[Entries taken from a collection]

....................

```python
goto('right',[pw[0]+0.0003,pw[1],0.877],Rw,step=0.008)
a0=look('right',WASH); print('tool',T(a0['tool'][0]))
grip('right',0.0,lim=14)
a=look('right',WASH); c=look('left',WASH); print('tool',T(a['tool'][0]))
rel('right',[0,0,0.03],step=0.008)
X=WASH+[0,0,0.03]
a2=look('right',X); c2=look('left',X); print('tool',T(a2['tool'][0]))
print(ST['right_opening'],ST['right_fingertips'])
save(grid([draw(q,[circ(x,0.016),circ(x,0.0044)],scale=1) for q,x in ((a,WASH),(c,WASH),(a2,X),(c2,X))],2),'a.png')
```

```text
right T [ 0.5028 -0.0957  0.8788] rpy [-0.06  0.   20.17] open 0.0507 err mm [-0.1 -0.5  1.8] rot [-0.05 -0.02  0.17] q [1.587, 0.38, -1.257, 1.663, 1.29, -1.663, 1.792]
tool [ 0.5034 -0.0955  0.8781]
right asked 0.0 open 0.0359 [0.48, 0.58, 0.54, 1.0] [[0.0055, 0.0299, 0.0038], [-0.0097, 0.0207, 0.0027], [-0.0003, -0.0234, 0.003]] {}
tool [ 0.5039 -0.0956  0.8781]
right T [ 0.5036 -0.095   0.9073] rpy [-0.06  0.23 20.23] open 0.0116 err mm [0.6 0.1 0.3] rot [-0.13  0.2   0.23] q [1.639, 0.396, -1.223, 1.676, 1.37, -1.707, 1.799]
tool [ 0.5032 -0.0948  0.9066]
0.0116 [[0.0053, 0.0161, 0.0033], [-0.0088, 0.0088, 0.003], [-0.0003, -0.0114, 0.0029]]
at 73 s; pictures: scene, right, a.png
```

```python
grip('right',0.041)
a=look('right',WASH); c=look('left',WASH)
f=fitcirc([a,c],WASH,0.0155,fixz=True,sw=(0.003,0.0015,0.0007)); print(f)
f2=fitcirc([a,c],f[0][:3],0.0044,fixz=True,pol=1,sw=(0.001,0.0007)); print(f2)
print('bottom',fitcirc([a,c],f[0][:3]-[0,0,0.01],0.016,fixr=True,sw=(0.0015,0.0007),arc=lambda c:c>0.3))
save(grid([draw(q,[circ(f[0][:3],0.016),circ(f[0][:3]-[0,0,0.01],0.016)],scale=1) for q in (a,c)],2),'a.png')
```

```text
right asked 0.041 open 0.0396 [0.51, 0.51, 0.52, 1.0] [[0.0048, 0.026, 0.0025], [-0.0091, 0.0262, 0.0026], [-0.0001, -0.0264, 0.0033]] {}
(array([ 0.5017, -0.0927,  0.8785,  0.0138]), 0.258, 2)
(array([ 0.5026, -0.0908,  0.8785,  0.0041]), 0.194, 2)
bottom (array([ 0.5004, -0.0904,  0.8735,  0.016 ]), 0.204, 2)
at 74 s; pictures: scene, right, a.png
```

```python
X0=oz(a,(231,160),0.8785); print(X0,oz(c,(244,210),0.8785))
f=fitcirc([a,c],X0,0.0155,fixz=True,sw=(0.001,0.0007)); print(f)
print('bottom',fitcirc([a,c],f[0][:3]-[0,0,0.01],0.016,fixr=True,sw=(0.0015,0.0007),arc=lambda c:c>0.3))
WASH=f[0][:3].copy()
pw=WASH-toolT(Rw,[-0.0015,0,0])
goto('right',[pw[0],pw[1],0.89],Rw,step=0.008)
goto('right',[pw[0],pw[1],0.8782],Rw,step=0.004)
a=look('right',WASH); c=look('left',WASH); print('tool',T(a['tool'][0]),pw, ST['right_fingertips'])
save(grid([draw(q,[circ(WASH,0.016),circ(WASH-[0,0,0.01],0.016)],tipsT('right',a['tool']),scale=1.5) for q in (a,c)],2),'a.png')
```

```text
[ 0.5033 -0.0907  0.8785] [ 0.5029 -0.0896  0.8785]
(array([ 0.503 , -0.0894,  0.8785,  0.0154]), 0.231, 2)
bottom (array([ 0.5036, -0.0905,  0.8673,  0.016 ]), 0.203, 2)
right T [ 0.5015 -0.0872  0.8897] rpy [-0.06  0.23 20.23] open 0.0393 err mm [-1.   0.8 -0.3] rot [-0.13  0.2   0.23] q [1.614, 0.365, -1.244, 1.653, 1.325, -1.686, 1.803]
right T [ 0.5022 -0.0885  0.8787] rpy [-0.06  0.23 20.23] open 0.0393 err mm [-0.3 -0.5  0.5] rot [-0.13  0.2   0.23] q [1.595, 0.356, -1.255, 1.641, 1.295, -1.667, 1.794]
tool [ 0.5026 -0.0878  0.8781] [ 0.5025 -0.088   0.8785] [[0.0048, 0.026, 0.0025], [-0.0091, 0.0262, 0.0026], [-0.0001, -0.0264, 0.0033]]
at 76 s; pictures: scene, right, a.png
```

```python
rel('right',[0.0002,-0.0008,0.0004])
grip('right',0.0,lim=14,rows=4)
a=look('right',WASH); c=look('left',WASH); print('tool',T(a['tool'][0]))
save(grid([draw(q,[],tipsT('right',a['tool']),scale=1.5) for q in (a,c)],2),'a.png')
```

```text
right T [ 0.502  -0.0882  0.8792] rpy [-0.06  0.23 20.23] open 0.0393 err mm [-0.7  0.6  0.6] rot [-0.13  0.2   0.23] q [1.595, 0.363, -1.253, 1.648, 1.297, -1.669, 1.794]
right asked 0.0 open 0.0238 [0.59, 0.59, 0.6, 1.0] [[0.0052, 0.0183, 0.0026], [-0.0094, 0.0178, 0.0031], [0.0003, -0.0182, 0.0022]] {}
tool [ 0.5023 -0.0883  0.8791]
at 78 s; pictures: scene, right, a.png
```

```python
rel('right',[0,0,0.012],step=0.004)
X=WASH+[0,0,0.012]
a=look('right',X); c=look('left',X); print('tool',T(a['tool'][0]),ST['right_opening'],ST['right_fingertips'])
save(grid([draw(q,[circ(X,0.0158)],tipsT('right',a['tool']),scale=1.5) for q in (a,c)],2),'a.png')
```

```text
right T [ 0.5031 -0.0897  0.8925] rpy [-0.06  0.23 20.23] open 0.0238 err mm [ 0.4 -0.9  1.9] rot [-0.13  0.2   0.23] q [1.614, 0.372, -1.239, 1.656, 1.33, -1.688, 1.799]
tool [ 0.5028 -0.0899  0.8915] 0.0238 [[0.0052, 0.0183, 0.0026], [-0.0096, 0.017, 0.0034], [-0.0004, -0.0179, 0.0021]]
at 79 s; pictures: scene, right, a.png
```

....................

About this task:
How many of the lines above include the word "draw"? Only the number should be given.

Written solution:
5